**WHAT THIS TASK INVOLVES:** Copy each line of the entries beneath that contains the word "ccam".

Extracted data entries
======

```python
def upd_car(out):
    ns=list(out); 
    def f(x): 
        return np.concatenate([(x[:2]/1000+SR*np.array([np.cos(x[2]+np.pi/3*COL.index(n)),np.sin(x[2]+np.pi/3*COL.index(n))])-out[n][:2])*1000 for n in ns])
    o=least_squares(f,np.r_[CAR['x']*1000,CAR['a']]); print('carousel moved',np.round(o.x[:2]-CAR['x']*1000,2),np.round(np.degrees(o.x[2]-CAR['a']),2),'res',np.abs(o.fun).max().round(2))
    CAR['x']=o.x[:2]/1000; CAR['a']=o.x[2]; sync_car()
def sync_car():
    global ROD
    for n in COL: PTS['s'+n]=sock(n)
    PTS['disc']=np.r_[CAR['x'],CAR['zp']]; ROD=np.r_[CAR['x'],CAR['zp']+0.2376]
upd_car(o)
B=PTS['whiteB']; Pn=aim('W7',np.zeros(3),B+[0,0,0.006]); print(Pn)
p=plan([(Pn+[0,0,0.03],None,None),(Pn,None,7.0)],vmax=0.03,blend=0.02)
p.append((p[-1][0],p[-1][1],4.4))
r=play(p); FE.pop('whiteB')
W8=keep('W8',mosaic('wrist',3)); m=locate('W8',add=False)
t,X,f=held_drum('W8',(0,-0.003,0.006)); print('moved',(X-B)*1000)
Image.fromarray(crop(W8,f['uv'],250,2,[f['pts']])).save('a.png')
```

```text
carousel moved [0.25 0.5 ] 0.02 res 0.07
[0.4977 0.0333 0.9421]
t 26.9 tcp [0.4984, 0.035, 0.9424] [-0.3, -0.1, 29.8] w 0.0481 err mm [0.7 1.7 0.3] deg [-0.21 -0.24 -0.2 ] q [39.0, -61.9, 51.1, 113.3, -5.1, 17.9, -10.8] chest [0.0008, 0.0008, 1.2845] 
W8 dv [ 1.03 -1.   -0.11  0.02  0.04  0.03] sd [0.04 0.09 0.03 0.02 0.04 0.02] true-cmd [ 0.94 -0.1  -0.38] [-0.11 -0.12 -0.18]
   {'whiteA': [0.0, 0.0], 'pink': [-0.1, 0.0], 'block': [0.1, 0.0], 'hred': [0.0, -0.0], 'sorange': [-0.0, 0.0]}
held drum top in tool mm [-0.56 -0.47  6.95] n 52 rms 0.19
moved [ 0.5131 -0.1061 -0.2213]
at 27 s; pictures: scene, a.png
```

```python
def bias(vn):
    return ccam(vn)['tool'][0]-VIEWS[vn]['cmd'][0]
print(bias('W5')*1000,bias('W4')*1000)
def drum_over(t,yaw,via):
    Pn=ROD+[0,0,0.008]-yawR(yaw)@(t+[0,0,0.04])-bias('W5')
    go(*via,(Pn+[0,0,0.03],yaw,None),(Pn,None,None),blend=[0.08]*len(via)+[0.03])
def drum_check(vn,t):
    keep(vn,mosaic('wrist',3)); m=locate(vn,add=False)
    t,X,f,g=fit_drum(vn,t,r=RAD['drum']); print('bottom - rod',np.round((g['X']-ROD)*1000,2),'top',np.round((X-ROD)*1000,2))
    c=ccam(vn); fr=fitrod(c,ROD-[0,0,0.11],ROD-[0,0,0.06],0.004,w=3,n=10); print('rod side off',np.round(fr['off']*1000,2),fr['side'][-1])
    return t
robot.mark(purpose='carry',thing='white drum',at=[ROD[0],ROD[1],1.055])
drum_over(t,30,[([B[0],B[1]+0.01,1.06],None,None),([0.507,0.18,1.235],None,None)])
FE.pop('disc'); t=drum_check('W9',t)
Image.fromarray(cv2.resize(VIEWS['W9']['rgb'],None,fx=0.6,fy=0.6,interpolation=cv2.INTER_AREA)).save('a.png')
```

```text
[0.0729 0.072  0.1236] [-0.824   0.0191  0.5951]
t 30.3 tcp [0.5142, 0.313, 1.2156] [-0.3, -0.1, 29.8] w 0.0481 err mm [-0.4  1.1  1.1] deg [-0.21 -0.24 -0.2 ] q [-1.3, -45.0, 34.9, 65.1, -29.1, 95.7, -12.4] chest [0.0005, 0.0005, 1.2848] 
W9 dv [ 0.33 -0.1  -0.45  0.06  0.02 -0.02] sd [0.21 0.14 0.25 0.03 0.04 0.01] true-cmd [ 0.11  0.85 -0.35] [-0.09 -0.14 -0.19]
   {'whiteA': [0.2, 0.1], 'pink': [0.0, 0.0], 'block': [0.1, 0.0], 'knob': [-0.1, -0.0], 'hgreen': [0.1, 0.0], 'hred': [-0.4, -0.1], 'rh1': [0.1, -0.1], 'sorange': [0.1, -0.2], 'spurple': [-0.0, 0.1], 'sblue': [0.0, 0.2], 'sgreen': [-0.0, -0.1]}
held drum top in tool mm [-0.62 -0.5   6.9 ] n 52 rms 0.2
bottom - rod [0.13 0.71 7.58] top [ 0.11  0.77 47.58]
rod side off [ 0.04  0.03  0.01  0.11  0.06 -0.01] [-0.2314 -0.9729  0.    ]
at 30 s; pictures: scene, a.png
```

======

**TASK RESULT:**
    return ccam(vn)['tool'][0]-VIEWS[vn]['cmd'][0]
    c=ccam(vn); fr=fitrod(c,ROD-[0,0,0.11],ROD-[0,0,0.06],0.004,w=3,n=10); print('rod side off',np.round(fr['off']*1000,2),fr['side'][-1])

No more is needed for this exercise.